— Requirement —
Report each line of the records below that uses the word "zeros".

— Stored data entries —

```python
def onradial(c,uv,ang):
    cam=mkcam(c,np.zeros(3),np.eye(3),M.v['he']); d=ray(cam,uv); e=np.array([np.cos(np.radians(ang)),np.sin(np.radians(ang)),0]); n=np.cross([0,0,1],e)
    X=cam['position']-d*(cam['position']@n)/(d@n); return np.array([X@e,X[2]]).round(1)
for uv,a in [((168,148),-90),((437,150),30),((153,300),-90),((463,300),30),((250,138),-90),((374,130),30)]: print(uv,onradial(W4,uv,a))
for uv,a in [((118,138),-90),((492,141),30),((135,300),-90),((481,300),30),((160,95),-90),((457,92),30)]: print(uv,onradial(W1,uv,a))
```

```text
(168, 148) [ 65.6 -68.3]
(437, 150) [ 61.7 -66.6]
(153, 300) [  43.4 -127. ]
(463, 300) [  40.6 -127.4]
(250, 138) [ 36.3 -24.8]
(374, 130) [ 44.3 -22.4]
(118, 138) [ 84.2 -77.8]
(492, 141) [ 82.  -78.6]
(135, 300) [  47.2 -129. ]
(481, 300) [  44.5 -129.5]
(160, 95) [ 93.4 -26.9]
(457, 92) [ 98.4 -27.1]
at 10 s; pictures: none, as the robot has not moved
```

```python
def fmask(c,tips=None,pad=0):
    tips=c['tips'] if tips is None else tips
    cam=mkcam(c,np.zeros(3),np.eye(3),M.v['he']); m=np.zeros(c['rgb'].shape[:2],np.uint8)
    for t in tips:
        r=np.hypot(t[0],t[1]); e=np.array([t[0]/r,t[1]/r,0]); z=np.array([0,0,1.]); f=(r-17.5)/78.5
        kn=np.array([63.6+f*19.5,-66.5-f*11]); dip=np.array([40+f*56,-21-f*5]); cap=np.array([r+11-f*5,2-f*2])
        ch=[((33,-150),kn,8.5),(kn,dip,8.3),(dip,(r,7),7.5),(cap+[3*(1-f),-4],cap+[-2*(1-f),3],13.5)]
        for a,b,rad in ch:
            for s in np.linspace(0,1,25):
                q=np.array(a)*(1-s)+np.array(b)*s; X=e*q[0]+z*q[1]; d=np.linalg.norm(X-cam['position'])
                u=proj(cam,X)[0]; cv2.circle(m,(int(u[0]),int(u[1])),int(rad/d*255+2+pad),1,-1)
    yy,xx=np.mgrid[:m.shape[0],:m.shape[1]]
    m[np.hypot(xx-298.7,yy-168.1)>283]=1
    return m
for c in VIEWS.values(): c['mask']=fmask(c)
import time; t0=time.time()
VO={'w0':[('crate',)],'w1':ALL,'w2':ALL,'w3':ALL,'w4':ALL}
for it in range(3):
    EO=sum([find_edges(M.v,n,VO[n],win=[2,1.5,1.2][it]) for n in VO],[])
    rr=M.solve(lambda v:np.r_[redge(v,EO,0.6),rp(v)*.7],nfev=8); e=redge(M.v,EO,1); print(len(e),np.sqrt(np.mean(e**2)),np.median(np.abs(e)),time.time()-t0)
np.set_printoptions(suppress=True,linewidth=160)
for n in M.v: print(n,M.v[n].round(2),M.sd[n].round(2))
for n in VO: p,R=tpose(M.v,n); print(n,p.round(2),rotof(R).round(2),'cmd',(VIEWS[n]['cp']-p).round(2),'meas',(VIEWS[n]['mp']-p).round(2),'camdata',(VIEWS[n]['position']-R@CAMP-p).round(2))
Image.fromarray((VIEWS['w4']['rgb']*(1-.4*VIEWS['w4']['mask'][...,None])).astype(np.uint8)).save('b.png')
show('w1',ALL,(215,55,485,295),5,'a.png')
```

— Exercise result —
    cam=mkcam(c,np.zeros(3),np.eye(3),M.v['he']); d=ray(cam,uv); e=np.array([np.cos(np.radians(ang)),np.sin(np.radians(ang)),0]); n=np.cross([0,0,1],e)
    cam=mkcam(c,np.zeros(3),np.eye(3),M.v['he']); m=np.zeros(c['rgb'].shape[:2],np.uint8)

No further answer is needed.